Seems that if the Scorpion King can be defeated, Imhotep and his gang will gain control of the army of Anubis, an invincible band of werewolflike troops that will allow the mummy to rule the world.

Since that would be bad for the rest of us, the O'Connells, Evelyn's idiot brother Jonathan (John Hannah) and their mysterious guardian angel Ardeth Bay (Oded Fehr) set off again to put all these dead creatures back in their sarcophagi.

Patricia Velasquez, seen briefly in "The Mummy," gets a beefed-up role this time as the blackhearted Anck-Su-Namun, Imhotep's resurrected girlfriend.

Goofy as the plot is, writer-director Stephen Sommers, who also made the first movie, does a nice job hitting the buttons that worked two years ago while ladling on new layers of silliness that should click with the same audience.

We learn secrets about Rick and Evelyn's "destinies." We discover their cosmic connections to Imhotep. We get the lowdown on history's longest-standing cat fight between Evelyn and Anck-Su-Namun.

Unlike so many bratty kids introduced into action franchises, Boath's Alex enhances the cast with cute pluck and humor. Fraser gets to behave a bit more bookishly, while Weisz throws more punches as the old-married O'Connells rub off on each other.

The most refreshing thing about this sequel is that it doesn't try to step back and put the romantic leads at odds the way they were in the first movie. Sommers says he wanted to break that sequel cliche by showing the O'Connells as a couple more in love as the years pass. Nice touch.
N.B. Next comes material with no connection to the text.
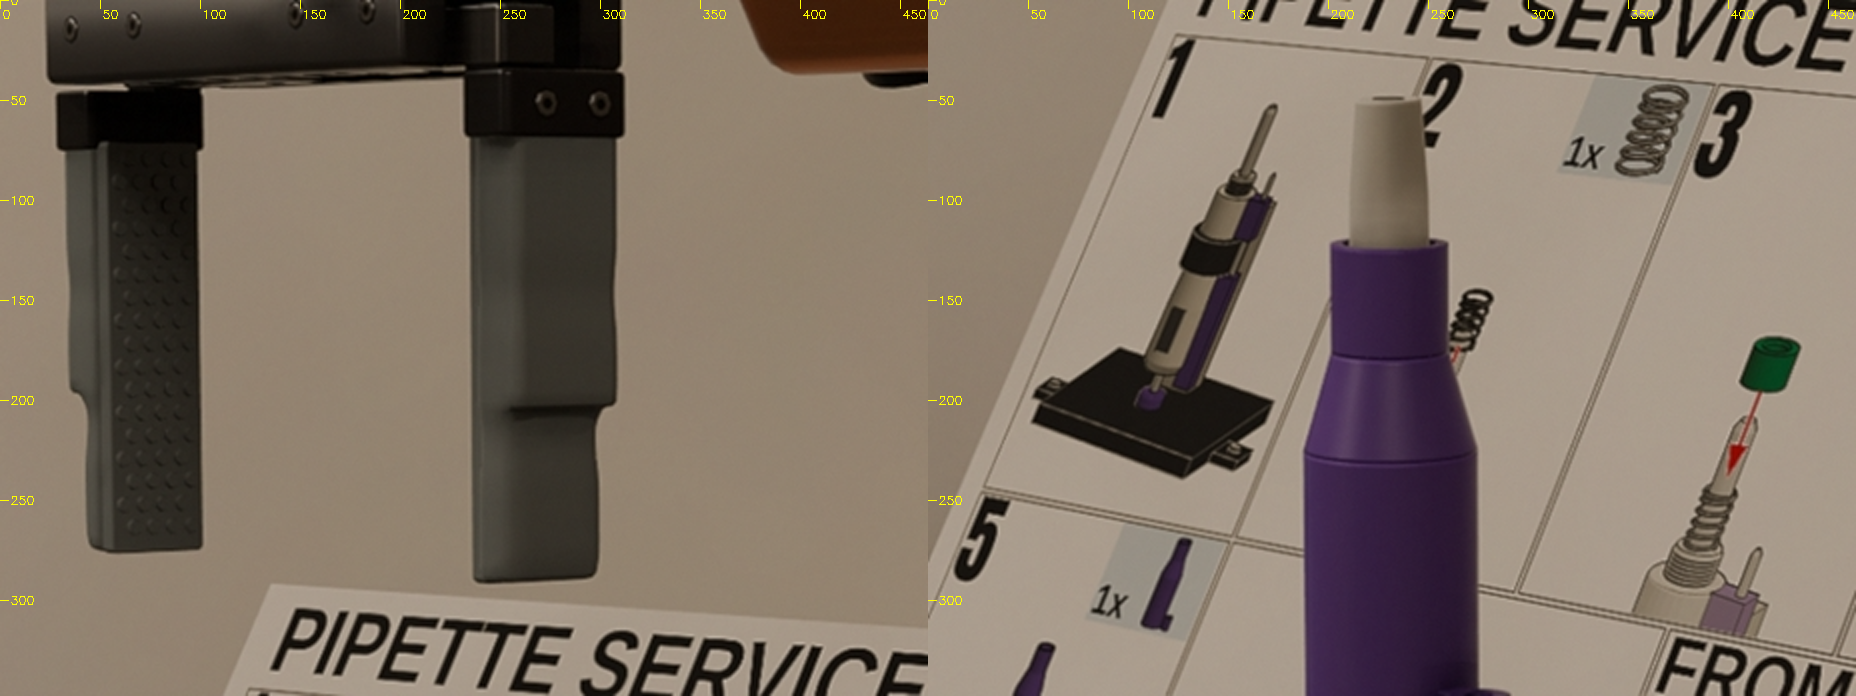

By definition of sequel one-ups-manship, Sommers had to outdo "The Mummy" for digitally created monsters. But all the gazillions of giant bugs, jungle dwarves, Anubis warriors and other beasties don't make "The Mummy Returns" a better movie. There's just more of these computer-generated creations running around, faster, louder and, at times, headache-inducing.

If the sequel surpasses the original, it's not for the computer effects. "The Mummy Returns" is at its strongest with some cleverly staged real-world stunts. The computer animation, while impressive, occasionally looks so cartoonish it detracts and distracts from the overall movie.

Maybe it's a case of filmmakers giving the people what they want. Or maybe it's just a case of a reviewer overly fixated on how much creepier Karloff was than a digitized corpse.